Am I the only one who thinks the herpes thing is really f*cked up? I guess she thought, "He's using a condom...and I'm horny, so I don't want to ruin this" but still. If it was a GUY who gave a female lawyer herpes, would be pissed? Skanky is skanky. But no, I don't think he should publicly humiliate her.
@marie123: I think the point here is ok, so the guy has a fever; why would he automatically assume it was because she gave him something? He couldn't have gotten a fever from anywhere else?
And did Prince Charming bother to ask the woman if she had anything *before* he decided to have sex with her, condom or not? Because it sounds to me like he wasn't real interested in ruining the mood, either.
Poor lawyer chick could miss out on a judgeship for a little Humpin' & Herpin' while we still stand one nation under a well-known (former) line-snorting drunk? *sighs*
I sure as hell wouldn't feel comfortable asking someone, "Hey--do you have an STD?", even if that is practical.
Isn't it courtesy to volunteer that info?
@marie123: Good question.

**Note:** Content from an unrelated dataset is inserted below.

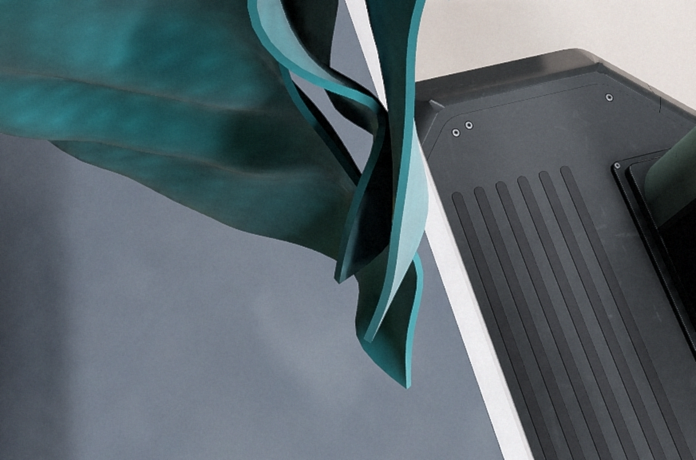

In an age where you really shouldn't trust anyone with your health like that until proven otherwise? *My* short answer is if someone's going to be responsible about his or her health, they need to ask, uncomfortable or not.
That being said, the guy's letter doesn't say whether he actually got the blood test for herpes, so again, how can he even say that he has it if he doesn't know for sure?